パリのバス:あたらしい表情をみせるいつものパリを眺めて

昔からバスは好きだった。オランダで小学校時代を過ごした時期も通学はバスだった。バスに乗ると景色が映像として入ってくるのがいい。好奇心旺盛だったためよく車窓に張り付いて外を眺めていた。季節によっていつもの風景は異なる表情を見せてくれる。窓から見えるその景気は今でも思い出として浮かんでくる。

パリのバス

僕がパリに留学したのは2016年9月から2017年2月まで。つまり秋と冬の季節だ。バスから見る秋の景色は良い。天気の良い昼過ぎには、澄んだ空の下に歴史ある建物、紅葉した木々、公園、道ゆく人々など思い描いていたパリの風景が楽しめる。かと思えば、夕方頃にはうっすらと暗くなり始め、すっとした冷気なかにライトアップされたパリの街並みが輝き始める。

この頃パリのバスにはすでにPASS NAVIGOというSuicaのような磁気カード式バスが導入されていて、運賃の支払いは簡単だった。僕は学生だったので、通学定期用のNAVIGOを利用し、パリ市内のバスやメトロ、RERの全線を月額料金のみで乗ることができた(もちろん切符での支払いも可能)。

メトロが使いやすかったので留学してすぐの頃はバスにはあまり乗らなかった。だが少しずつパリの暮らしに慣れてきてバスを使い始めるようになった。メトロは地下鉄のことで外の様子はみえない(エッフェ塔の近くのメトロは地上に出る路線もあって、その眺めの良さには驚いたが)。

バスに乗るとパリの風景を楽しみながら移動ができるので一石二鳥なのだ。ただバスに乗るには注意が必要なこともある。日本のバスだと、録音されたアナウンスが次の停留所を知らせてくれるが、ほとんどのパリのバスはアナウンスがないので、事前に正確な停留所名と通過地点を知っておく必要がある1)。

バスを楽しむコツ

だがそんなバスを楽しむコツがある。時間のある時に目的地を決めずに適当なバスに乗って、好きな場所で降りる。その土地を散策したらまた他のバスに乗って…なんてことをして楽しむのだ。

どこに行き着いたとしてもそこは小さなパリ市内のどこか。帰ろうと思えばGoogleMapの経路検索ですぐに帰り道のバスを検索できる。見知らぬ土地でどのバスに乗ればいいか、案内してくれるGoogleMapは偉大だ。こういうことを繰り返していると少しずつ土地勘がついてくる。

ある日見た景色

ある日、大学でルーヴル美術館を見学するという授業があった。授業は午後からスタートでお昼を食べて各自集合という指示がでた。

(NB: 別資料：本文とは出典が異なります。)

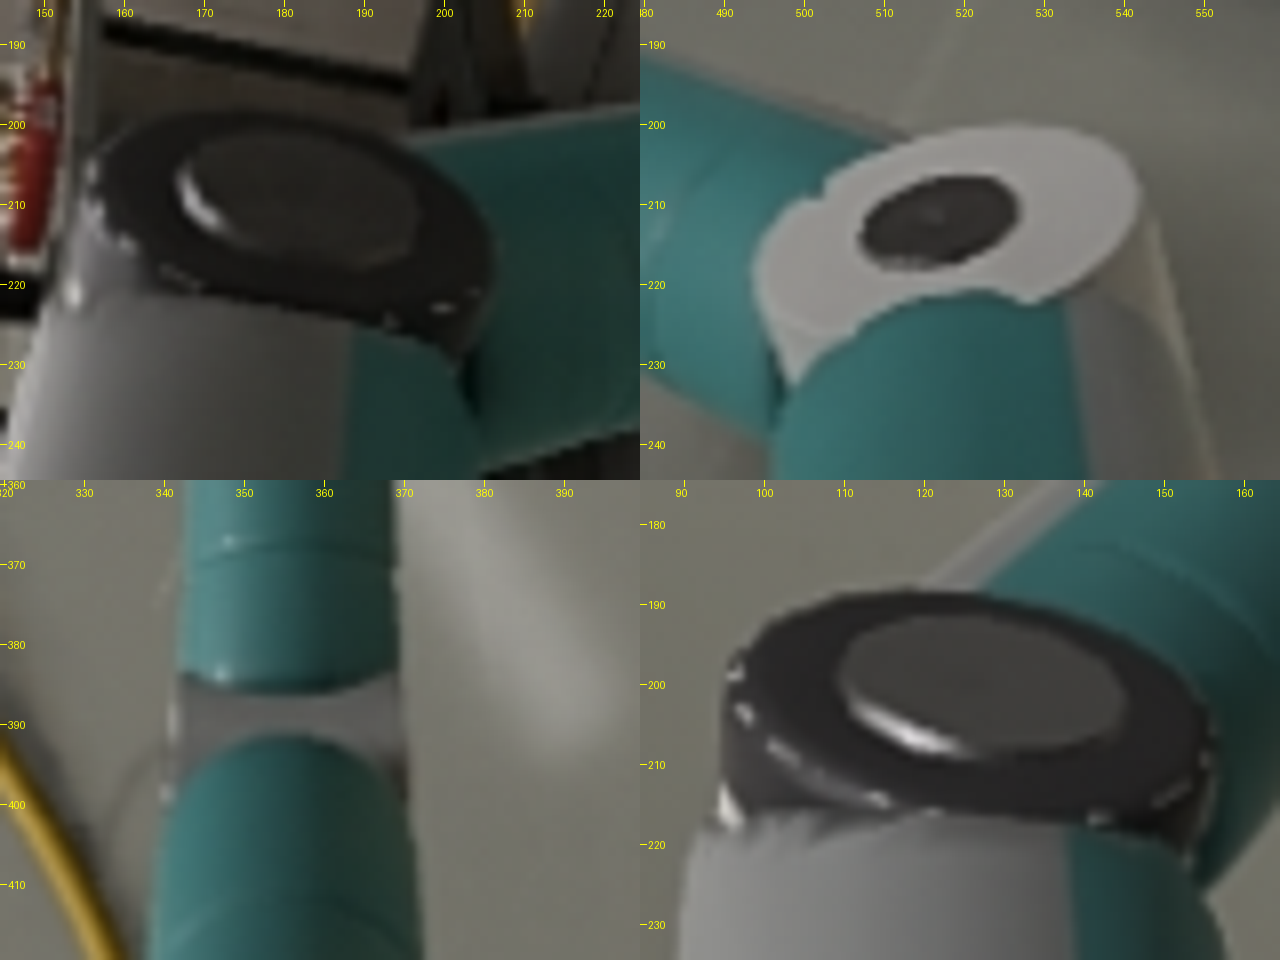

最短経路がバスだったので試しに乗ってみた。

バスはサンジェルマン・デ・プレの大通りを抜け、小道に入った、かと思えば、セーヌ河を渡り、あっという間にルーヴル美術館に到着した。

束の間の時間だったが、そのときの景色は今でも忘れられない。カラッとした空気と青空のなかに広がるパリの街並み、新しい表情をしたいつも通りのパリがそこにあったのだ。それ以降この路線が僕のお気に入りの系統となった。

小さな好奇心

パリのバスは複雑だが、PASS NAVIGOやGoogleMapなどの技術の恩恵で、以前よりかは利用しやすくなっている。

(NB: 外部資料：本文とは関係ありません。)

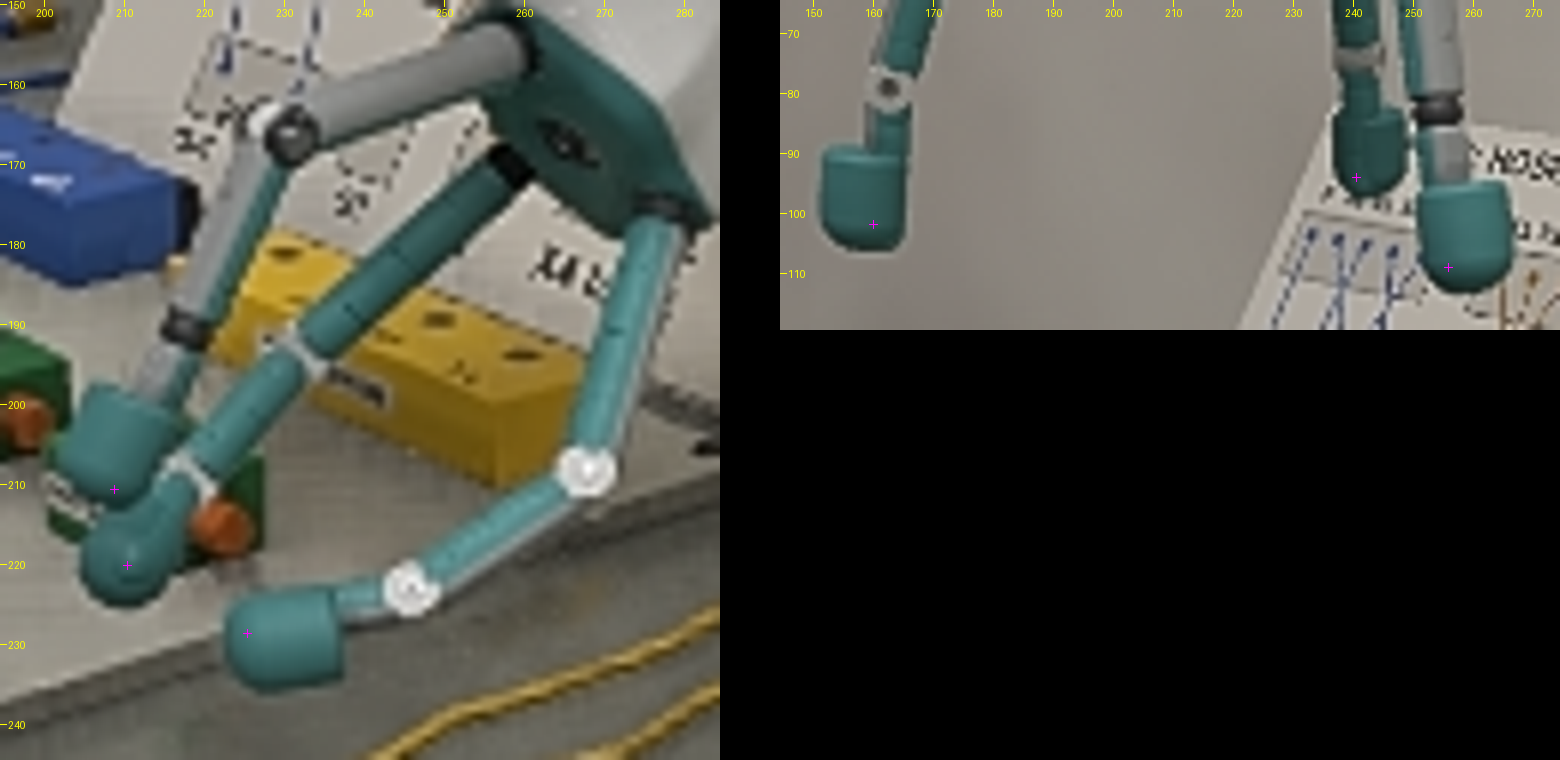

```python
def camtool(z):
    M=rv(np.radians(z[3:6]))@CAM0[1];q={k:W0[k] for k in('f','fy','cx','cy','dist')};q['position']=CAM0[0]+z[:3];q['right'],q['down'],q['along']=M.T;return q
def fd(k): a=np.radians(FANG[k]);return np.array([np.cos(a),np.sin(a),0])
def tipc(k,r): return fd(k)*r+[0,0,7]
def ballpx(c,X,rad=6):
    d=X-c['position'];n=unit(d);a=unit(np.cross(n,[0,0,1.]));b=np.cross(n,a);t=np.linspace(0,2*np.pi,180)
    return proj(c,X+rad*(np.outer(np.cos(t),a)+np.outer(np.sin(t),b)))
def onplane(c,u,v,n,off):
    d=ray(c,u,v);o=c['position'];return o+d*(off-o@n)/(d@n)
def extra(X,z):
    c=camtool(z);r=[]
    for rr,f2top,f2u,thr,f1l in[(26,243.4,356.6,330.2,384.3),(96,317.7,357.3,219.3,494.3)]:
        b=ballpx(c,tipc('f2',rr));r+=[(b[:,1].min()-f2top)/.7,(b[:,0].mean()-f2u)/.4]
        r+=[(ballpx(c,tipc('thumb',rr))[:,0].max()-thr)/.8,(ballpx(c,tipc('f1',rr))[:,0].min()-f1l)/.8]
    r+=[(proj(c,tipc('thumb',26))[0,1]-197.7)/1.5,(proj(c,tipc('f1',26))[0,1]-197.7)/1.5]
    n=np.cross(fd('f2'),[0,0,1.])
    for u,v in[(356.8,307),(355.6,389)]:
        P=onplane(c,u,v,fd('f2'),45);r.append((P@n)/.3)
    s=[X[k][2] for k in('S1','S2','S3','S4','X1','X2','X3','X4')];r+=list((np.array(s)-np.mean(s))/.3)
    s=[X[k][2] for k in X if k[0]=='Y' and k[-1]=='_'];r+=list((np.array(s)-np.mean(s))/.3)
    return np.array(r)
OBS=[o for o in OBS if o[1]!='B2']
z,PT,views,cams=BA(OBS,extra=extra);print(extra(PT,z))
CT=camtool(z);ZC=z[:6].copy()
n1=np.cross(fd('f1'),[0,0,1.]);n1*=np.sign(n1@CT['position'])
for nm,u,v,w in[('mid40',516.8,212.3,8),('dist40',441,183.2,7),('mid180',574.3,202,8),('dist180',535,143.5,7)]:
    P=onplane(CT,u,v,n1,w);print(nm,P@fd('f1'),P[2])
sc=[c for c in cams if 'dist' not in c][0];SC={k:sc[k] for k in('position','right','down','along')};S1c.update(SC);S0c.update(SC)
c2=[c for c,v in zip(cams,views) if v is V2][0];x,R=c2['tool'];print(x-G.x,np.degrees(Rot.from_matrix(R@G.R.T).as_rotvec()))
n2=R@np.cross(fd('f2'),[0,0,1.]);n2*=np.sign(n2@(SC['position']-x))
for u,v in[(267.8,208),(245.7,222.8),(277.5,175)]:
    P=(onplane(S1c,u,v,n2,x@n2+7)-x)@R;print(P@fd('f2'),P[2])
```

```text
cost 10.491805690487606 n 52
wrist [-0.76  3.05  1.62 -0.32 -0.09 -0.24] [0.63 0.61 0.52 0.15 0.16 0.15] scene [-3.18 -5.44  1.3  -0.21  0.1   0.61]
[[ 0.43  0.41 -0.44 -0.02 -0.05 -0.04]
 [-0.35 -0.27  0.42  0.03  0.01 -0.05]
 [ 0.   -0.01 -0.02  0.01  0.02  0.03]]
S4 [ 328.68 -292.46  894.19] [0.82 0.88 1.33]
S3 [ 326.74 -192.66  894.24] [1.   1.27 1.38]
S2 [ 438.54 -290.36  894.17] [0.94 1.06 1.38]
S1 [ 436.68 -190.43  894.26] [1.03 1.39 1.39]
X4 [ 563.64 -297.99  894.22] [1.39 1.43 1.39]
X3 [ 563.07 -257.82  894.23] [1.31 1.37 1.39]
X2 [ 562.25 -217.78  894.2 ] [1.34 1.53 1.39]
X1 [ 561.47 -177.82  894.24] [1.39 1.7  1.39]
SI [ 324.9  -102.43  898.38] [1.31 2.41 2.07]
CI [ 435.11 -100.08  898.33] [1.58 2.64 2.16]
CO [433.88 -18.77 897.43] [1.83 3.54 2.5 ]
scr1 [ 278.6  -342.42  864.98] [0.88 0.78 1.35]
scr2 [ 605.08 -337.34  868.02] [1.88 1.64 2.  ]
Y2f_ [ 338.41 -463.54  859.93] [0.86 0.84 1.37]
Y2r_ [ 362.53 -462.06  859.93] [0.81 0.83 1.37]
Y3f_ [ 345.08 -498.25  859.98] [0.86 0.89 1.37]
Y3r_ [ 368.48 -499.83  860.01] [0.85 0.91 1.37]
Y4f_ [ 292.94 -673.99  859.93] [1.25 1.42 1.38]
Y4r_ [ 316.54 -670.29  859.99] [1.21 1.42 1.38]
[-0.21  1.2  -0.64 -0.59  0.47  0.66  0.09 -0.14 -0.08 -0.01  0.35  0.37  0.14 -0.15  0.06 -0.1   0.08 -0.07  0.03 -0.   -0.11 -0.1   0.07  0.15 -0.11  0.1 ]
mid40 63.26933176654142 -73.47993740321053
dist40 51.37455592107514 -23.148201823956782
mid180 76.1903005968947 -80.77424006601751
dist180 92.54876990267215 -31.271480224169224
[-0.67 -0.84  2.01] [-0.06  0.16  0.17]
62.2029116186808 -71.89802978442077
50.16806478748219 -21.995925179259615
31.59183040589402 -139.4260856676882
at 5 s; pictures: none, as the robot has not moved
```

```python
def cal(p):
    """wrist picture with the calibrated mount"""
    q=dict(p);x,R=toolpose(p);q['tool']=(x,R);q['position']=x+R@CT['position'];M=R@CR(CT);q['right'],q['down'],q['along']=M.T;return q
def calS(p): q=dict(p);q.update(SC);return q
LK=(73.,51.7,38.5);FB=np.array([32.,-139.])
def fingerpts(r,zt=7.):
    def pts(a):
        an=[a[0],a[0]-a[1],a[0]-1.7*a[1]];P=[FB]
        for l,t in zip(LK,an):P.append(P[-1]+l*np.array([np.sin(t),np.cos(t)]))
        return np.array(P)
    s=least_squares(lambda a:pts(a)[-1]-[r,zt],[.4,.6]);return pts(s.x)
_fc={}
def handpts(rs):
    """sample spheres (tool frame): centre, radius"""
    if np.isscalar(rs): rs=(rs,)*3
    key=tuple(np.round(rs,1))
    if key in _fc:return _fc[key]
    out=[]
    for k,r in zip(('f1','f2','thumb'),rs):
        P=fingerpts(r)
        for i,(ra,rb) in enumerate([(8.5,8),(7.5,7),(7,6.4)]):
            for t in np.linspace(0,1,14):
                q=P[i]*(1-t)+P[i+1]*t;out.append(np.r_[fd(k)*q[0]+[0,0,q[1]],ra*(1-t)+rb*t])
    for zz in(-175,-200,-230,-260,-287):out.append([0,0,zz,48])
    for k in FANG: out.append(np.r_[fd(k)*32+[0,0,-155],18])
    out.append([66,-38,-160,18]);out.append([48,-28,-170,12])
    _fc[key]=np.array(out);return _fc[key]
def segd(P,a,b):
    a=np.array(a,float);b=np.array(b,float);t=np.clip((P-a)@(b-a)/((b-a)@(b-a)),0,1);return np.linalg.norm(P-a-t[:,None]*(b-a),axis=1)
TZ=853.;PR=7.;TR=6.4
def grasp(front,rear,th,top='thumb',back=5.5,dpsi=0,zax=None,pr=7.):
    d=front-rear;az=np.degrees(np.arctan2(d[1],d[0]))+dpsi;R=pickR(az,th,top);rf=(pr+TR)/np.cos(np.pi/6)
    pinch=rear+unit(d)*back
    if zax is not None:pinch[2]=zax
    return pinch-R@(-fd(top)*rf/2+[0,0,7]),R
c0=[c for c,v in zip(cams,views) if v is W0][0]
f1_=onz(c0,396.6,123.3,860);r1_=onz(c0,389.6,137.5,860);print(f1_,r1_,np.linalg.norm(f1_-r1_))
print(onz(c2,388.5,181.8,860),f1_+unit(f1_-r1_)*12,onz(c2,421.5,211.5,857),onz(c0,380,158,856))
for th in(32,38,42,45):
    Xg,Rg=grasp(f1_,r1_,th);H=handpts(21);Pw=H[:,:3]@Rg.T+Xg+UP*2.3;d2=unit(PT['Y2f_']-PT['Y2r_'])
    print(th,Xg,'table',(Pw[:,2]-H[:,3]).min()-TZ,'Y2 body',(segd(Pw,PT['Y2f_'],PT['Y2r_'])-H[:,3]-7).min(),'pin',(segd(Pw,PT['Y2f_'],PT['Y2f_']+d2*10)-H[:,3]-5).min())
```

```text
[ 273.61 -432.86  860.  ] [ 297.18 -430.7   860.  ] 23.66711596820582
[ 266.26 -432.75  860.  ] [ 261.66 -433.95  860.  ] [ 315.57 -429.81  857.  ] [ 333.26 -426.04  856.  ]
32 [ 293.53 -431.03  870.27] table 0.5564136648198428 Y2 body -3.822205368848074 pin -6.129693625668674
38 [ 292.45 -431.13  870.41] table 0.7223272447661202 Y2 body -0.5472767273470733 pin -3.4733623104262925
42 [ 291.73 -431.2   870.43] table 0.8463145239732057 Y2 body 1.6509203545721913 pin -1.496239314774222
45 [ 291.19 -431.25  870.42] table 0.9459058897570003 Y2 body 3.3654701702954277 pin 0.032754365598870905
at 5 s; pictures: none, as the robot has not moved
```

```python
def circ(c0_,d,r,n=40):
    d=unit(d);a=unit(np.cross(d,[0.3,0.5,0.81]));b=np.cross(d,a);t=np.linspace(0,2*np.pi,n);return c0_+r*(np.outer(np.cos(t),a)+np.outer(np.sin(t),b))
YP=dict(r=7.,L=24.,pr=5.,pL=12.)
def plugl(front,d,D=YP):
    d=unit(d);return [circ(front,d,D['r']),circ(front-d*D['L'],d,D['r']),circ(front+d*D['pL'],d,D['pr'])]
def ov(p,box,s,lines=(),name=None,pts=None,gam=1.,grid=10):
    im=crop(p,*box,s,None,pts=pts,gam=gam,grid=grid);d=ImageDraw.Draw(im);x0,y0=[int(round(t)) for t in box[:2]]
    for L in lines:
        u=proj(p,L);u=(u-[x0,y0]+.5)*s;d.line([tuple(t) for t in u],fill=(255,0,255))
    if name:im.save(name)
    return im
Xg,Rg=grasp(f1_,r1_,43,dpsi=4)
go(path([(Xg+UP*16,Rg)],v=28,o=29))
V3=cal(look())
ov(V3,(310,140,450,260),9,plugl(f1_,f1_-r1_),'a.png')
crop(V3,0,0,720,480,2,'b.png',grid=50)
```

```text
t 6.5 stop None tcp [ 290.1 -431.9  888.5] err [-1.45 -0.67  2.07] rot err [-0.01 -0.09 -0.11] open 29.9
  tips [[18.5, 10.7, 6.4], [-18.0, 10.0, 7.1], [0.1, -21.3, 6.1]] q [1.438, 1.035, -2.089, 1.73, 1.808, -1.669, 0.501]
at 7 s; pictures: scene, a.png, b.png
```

見知らぬ土地なのでちょっとの勇気が必要だ。だが観光でパリを訪れたらぜひバスに乗ってほしい。きっと小さな好奇心があなたの旅を彩ってくれるはず。そう、パリでは小さな好奇心がさまざま発見へと導いてくれるのだ。

引用文献
[1] 梅本洋一, 大里俊晴, 木下長宏編著「パリ・フランスを知るための44章」、明石書店, 2012年、64頁。

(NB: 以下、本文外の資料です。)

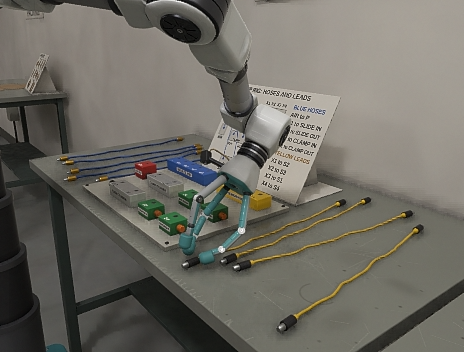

「パリ・フランスを知るための44章」はパリの文化について44のテーマで解説している書籍である。歴史と文化の街パリ、パリの暮らし、芸術と文化の首都、日本とフランス、僕たちのフランス体験の5つのパートで構成されている。それぞれの執筆者ごとに個性のある文章が特徴で、それが読んでいて面白い。今回は「第12章 バス:パリで最高の交通手段」から着想を得てこの記事を書いた。